Logo

March 16, 2000

I went to workout today. It was the typical kickboxing session followed by weight machines. It was mostly uneventful, save the one guy that moved immediately next to me when we did the kicking drills. He kept getting in the way of my back kicks. I almost wanted to kick him. Well, not really, but he did manage to irritate me a little.

I called Pam after my workout today. She's displeased with her current job and has been looking for another one. She had a phone interview with, actually, my company today. Not really surprising, since my company employs thousands of people, and she's incredibly talented. I think it is only a matter of whether or not it is a good match.

It seemed to go well, and they're getting together to exchange further information. It sounds promising.

We talked more about what we'd be doing on Saturday. Since I normally work out on both Saturday and Sunday, I suggested we get together in the afternoon. We have dinner plans with Trudy and her husband, in the evening. It is going to be fun finally introducing Pam as my girlfriend. Otherwise, we'll just play it by ear. I'm looking forward to it.



I got mail from Kymm. Okay, technically, it wasn't mail from her. She's the ringmaster for the Open Pages and I got notified that I was added to the webring. [Woo Hoo!]

It's funny, there's a fairly big online journaling community out there. I suppose that I'm still a lurker. Maybe this will be a start to my finally participating. Maybe this is my license to write and until now I've only had a temporary pass. There's a part of me who didn't want to really participate until this. Maybe there's a part of me that felt that I would be kissing up before this. I'm not sure precisely what it was.

I have very resentful memories of my sister and the way she would endear herself to her teachers in high school, and later in life, her supervisors. I suppose that maybe I saw her as somewhat unscrupulous. Why was she kissing up to ones what would judge her? To be fair, I'm not sure how aware she happens to be about it; we have never talked about it. To a large degree, I've spent too much of my life overcompensating, staying very distant from teachers, professors, bosses, and managers. Maybe it's time I eased up.

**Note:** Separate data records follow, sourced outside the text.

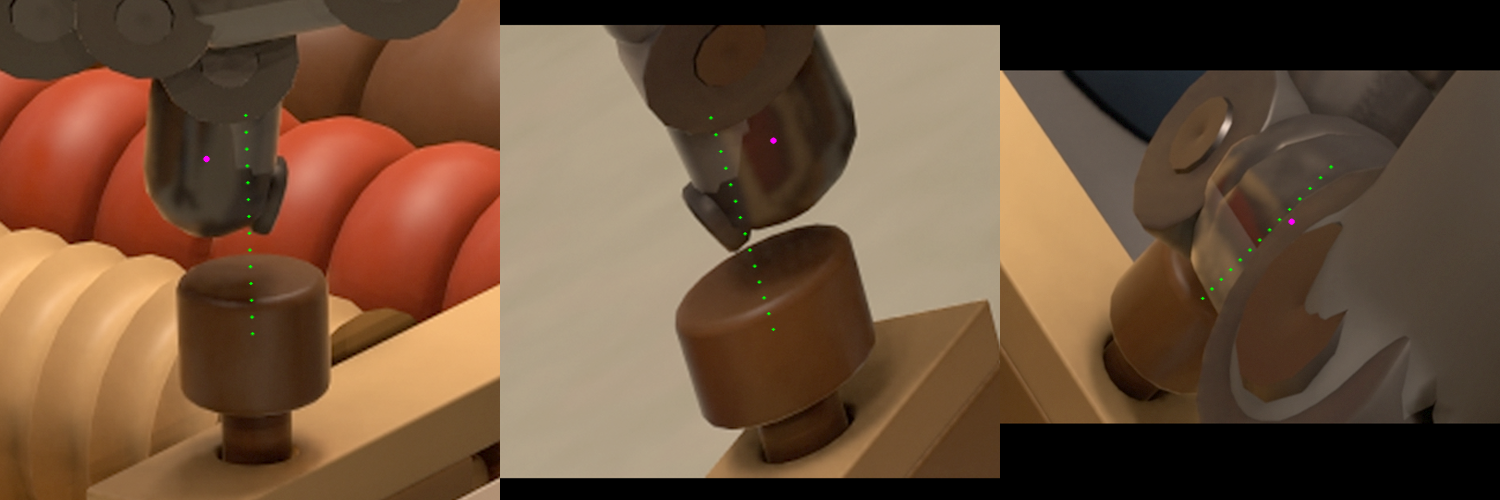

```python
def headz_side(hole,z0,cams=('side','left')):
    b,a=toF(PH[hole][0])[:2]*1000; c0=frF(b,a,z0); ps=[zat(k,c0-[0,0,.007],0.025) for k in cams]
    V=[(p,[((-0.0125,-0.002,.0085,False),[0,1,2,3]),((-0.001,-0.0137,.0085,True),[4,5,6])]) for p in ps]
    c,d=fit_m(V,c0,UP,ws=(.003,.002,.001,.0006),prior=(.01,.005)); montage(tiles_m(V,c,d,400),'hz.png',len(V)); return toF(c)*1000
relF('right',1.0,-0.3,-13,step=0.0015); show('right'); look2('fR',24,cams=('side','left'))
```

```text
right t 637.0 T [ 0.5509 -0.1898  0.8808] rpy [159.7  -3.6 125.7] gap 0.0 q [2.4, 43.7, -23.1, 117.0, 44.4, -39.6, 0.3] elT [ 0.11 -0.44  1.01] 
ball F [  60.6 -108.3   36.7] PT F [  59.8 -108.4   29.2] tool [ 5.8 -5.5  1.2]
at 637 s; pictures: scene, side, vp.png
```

Okay, I know the requirements for Open Pages are mostly inclusive, and I know that this journal happens to meet them. Still, it is an exciting day for me. When I first started writing this journal, I had little clue if I could maintain it. I applied for membership to this webring while I was writing in a vacuum and feared that writing this way might be an incentive to quit.

Sometimes, I wonder about it. At what point will I start to feel exposed? When will I get tired of writing? When will my life become just plain boring? What about the privacy of the people close to me? There are many questions that roam my head while I write. I mostly just play it by ear.

Somehow knowing that there might be people out there reading my words will be enough to maintain it for a while. I remember when I originally thought about being a novelist. It's not about the lifestyle or the prestige or the money or any of it. I remember how those words I read moved me, and I hoped to someday be able to do this. There are some other reasons. I have to ponder them. One of these days, I'll share. Promise.

You'll just have to deal with me while I get the hang of this.